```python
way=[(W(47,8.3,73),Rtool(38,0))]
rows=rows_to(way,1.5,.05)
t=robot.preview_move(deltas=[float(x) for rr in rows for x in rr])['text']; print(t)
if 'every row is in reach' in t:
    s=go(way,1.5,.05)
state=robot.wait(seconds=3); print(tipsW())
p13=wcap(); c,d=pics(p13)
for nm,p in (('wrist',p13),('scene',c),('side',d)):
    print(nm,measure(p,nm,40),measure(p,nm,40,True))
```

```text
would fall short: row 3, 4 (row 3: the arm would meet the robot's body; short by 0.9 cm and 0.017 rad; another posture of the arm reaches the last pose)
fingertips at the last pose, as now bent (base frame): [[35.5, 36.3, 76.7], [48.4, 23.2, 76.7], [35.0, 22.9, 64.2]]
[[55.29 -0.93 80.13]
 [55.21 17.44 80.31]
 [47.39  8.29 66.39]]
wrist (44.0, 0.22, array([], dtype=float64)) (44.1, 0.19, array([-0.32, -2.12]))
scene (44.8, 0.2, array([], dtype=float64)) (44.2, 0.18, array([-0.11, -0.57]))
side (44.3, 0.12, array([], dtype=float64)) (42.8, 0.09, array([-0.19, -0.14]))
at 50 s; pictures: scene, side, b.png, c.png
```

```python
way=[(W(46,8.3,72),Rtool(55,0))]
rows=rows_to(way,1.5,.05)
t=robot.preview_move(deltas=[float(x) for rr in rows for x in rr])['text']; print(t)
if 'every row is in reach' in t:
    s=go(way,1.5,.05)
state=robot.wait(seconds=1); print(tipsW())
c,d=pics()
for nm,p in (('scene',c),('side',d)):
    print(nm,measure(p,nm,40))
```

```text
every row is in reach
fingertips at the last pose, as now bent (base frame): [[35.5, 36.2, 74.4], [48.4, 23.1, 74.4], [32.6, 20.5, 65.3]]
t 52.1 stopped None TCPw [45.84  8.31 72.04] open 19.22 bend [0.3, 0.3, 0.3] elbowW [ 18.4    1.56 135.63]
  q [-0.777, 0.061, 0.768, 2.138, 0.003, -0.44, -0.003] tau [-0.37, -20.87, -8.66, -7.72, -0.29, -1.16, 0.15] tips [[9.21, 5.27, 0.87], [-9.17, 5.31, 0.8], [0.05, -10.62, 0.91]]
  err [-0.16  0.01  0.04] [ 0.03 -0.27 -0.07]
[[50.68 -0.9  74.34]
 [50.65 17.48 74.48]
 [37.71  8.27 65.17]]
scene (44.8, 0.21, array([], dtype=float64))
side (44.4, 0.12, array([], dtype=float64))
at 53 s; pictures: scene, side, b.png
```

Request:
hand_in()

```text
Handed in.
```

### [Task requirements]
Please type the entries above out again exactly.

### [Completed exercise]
```python
way=[(W(47,8.3,73),Rtool(38,0))]
rows=rows_to(way,1.5,.05)
t=robot.preview_move(deltas=[float(x) for rr in rows for x in rr])['text']; print(t)
if 'every row is in reach' in t:
    s=go(way,1.5,.05)
state=robot.wait(seconds=3); print(tipsW())
p13=wcap(); c,d=pics(p13)
for nm,p in (('wrist',p13),('scene',c),('side',d)):
    print(nm,measure(p,nm,40),measure(p,nm,40,True))
```

```text
would fall short: row 3, 4 (row 3: the arm would meet the robot's body; short by 0.9 cm and 0.017 rad; another posture of the arm reaches the last pose)
fingertips at the last pose, as now bent (base frame): [[35.5, 36.3, 76.7], [48.4, 23.2, 76.7], [35.0, 22.9, 64.2]]
[[55.29 -0.93 80.13]
 [55.21 17.44 80.31]
 [47.39  8.29 66.39]]
wrist (44.0, 0.22, array([], dtype=float64)) (44.1, 0.19, array([-0.32, -2.12]))
scene (44.8, 0.2, array([], dtype=float64)) (44.2, 0.18, array([-0.11, -0.57]))
side (44.3, 0.12, array([], dtype=float64)) (42.8, 0.09, array([-0.19, -0.14]))
at 50 s; pictures: scene, side, b.png, c.png
```

```python
way=[(W(46,8.3,72),Rtool(55,0))]
rows=rows_to(way,1.5,.05)
t=robot.preview_move(deltas=[float(x) for rr in rows for x in rr])['text']; print(t)
if 'every row is in reach' in t:
    s=go(way,1.5,.05)
state=robot.wait(seconds=1); print(tipsW())
c,d=pics()
for nm,p in (('scene',c),('side',d)):
    print(nm,measure(p,nm,40))
```

```text
every row is in reach
fingertips at the last pose, as now bent (base frame): [[35.5, 36.2, 74.4], [48.4, 23.1, 74.4], [32.6, 20.5, 65.3]]
t 52.1 stopped None TCPw [45.84  8.31 72.04] open 19.22 bend [0.3, 0.3, 0.3] elbowW [ 18.4    1.56 135.63]
  q [-0.777, 0.061, 0.768, 2.138, 0.003, -0.44, -0.003] tau [-0.37, -20.87, -8.66, -7.72, -0.29, -1.16, 0.15] tips [[9.21, 5.27, 0.87], [-9.17, 5.31, 0.8], [0.05, -10.62, 0.91]]
  err [-0.16  0.01  0.04] [ 0.03 -0.27 -0.07]
[[50.68 -0.9  74.34]
 [50.65 17.48 74.48]
 [37.71  8.27 65.17]]
scene (44.8, 0.21, array([], dtype=float64))
side (44.4, 0.12, array([], dtype=float64))
at 53 s; pictures: scene, side, b.png
```

Request:
hand_in()

```text
Handed in.
```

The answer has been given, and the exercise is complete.